The FHA, as Robert Weaver…noted in 1948, had ‘turned the agency’s operations over to the real estate, and home finance boys.’ Four years later the NAACP scored what it viewed as an ‘extension of racial discrimination and segregation abetted and furthered by a government agency backed by billions of dollars of insurance secured by taxpayers’ money’ and concluded bitterly: ‘We are breaking down the ghetto in old housing only to see federal funds being used to establish impregnable ghettos in new, desirable suburban developments’ (From memorandum re: FHA Underwriting Manual (n.D.), NAACP Papres pt 5, reel 4:0945).
I like this pithy statement: ‘African Americans did not, in the logic of the HOLC, live in residential areas; they invaded them and compromised them’ (92).
Some of the data Collins managed to get and map is truly awesome.
On to zoning! The most boring thing on the planet, but yet also one of the most devastating.
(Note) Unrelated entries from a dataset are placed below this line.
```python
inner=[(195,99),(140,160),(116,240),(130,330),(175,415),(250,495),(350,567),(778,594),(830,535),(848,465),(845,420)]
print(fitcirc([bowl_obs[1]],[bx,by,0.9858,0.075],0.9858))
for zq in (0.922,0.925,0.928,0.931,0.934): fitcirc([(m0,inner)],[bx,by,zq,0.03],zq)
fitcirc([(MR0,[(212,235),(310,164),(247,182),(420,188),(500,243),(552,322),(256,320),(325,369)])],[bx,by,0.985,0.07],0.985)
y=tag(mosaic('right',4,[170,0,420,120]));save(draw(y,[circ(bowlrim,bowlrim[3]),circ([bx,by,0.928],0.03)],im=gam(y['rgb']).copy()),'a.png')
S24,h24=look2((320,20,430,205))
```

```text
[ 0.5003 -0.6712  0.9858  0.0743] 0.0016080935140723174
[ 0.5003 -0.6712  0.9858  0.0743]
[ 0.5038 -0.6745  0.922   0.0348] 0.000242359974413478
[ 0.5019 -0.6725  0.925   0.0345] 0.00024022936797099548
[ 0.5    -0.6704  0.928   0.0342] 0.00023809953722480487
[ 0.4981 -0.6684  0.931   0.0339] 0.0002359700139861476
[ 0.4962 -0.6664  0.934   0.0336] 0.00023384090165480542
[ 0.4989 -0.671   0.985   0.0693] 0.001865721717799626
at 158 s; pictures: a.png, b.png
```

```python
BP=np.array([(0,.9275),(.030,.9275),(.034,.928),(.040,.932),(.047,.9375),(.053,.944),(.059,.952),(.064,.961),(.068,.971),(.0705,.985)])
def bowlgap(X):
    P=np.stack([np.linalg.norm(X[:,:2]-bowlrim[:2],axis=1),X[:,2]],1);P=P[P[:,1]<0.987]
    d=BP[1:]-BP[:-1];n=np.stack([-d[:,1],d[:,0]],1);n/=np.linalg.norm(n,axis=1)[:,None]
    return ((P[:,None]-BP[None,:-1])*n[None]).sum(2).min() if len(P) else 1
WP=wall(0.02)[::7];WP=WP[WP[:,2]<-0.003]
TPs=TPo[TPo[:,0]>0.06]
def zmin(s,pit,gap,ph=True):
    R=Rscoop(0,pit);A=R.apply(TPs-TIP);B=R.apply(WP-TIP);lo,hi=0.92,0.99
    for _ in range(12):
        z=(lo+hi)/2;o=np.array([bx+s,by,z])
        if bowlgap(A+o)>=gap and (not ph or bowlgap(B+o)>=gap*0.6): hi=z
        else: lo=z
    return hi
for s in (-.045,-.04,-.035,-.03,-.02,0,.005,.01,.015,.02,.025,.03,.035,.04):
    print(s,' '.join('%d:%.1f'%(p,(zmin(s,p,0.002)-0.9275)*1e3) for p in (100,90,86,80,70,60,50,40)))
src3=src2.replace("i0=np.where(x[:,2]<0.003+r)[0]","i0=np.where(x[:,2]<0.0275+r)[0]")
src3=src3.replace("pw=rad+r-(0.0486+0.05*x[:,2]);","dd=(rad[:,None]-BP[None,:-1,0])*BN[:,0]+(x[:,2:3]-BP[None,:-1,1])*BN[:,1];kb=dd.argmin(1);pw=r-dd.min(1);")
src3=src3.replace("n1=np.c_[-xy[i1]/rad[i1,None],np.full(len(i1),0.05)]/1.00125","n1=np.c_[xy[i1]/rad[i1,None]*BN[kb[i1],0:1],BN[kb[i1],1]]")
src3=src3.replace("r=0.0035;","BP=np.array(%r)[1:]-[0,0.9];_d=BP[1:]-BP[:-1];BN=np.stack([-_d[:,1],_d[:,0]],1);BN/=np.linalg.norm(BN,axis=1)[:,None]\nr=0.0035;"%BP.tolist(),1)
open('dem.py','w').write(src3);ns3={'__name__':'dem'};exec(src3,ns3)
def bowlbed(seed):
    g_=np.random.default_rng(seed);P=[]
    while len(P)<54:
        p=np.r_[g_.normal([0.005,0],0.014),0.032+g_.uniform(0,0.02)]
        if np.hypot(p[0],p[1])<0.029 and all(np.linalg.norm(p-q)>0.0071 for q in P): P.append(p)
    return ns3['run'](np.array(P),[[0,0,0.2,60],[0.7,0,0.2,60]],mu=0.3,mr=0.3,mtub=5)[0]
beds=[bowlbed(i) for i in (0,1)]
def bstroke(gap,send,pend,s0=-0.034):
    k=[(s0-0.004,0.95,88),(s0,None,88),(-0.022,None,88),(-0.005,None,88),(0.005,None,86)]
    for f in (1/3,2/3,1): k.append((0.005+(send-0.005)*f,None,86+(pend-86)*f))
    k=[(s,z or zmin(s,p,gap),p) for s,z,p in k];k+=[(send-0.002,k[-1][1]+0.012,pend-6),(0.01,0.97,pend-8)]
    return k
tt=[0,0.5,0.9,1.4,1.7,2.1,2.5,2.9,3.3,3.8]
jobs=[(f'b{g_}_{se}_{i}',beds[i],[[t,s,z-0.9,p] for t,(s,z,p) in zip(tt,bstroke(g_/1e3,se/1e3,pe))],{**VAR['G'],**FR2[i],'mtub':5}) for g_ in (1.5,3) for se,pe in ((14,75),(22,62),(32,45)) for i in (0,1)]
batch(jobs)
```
Because this is what it does:
Exclusive and fragmented zoning in the suburbs erased any semblance of residential diversity, sorting the white middle class into income-specific single-family enclaves on the periphery and leaving African Americans, the elderly, and the poor to filter into older and higher-density housing stock (much of it unprotected by zoning)in the central city (112)
A 1926 court case challenged zoning, and the law in question on nuisances was actually struck down by an Ohio judge, stating ‘in the last analysis the result to be accomplished is to classify the population and segregate them according to their income or situation in life’. The Supreme Court agreed, but allowed it as part of a bigger plan for land use. Through zoning for large lots, single family homes, minimum square footage and the like, lower-income people were kept out.
I think my favourite chapters were around Urban Renewal and the definitions of blight, and some of the data Collins was able to get hold of is amazing. Also profoundly profoundly depressing as he charts the passage of the multiple and often overlapping programs under which urban renewal was carried out. There are volumes to be written on the changing and highly political uses of the term ‘blight’, ‘blight’ as verb, as risk, as disease, as something that even if not yet present can loom and threaten and justify another huge tax break to yet another corporation. And of course, it always invoked the presence of Black people. It helped ensure that ‘renewal’ focused on the destruction of community, the tearing down of homes to build for commercial use and ‘economic development’. Almost no onewas rehoused or given compensation as homes came down to make way for freeways and landmark projects like malls, hotels, and stadiums. Taxes were shifted entirely into financing the loans required to construct such projects through TIF (Tax-increment financing), essentially stolen from schools and other essential city services. And at the end of the day, only 1 of 12 projects financed through TIF was even breaking even in terms of what the site had been earning before development and what after.
To conclude, Collins writes: ‘Wile its central thread is private property, this is not a story…of private markets and private choices. What gives this story its plot, and its sorry ending, are the many ways in which private and public policies shaped or frustrated those choices’ (221). The solutions he believes is to ‘displace local fragmentation with some form of regional governance’. This will help ease competition between local areas, help increase density and improve services, can approach the topic of tax sharing. Here is where my greatest critique comes in, because this book does so much but doesn’t take the next step in trying to answer why public policy took the turns it did. It doesn’t really get at the multiple ways that this preserves the unique privileges of wealthy whites in exclusive areas and how they have fought to increase those privileges, nor how it serves the interests of large corporations and real estate developers lobbying at all levels of governments. These are the interests that must be overcome to reverse any of it, and there is not much sense of how to go about that.